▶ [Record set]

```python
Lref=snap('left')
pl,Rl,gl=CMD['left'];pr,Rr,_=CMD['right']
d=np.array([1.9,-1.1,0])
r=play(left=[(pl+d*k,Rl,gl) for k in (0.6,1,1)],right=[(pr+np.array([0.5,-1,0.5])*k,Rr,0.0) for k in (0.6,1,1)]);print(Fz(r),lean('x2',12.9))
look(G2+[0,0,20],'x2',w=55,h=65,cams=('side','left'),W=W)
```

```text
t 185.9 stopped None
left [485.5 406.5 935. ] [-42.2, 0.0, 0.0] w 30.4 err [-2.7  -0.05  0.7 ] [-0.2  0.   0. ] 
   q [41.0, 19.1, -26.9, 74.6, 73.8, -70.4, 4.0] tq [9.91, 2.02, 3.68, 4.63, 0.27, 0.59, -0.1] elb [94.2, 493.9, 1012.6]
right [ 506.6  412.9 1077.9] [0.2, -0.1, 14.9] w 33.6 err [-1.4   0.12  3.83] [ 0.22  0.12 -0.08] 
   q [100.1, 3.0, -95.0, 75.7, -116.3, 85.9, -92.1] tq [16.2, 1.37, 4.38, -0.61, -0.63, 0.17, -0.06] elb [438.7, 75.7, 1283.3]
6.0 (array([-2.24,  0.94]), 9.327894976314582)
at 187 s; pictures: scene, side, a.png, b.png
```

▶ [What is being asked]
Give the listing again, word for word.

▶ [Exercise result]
```python
Lref=snap('left')
pl,Rl,gl=CMD['left'];pr,Rr,_=CMD['right']
d=np.array([1.9,-1.1,0])
r=play(left=[(pl+d*k,Rl,gl) for k in (0.6,1,1)],right=[(pr+np.array([0.5,-1,0.5])*k,Rr,0.0) for k in (0.6,1,1)]);print(Fz(r),lean('x2',12.9))
look(G2+[0,0,20],'x2',w=55,h=65,cams=('side','left'),W=W)
```

```text
t 185.9 stopped None
left [485.5 406.5 935. ] [-42.2, 0.0, 0.0] w 30.4 err [-2.7  -0.05  0.7 ] [-0.2  0.   0. ] 
   q [41.0, 19.1, -26.9, 74.6, 73.8, -70.4, 4.0] tq [9.91, 2.02, 3.68, 4.63, 0.27, 0.59, -0.1] elb [94.2, 493.9, 1012.6]
right [ 506.6  412.9 1077.9] [0.2, -0.1, 14.9] w 33.6 err [-1.4   0.12  3.83] [ 0.22  0.12 -0.08] 
   q [100.1, 3.0, -95.0, 75.7, -116.3, 85.9, -92.1] tq [16.2, 1.37, 4.38, -0.61, -0.63, 0.17, -0.06] elb [438.7, 75.7, 1283.3]
6.0 (array([-2.24,  0.94]), 9.327894976314582)
at 187 s; pictures: scene, side, a.png, b.png
```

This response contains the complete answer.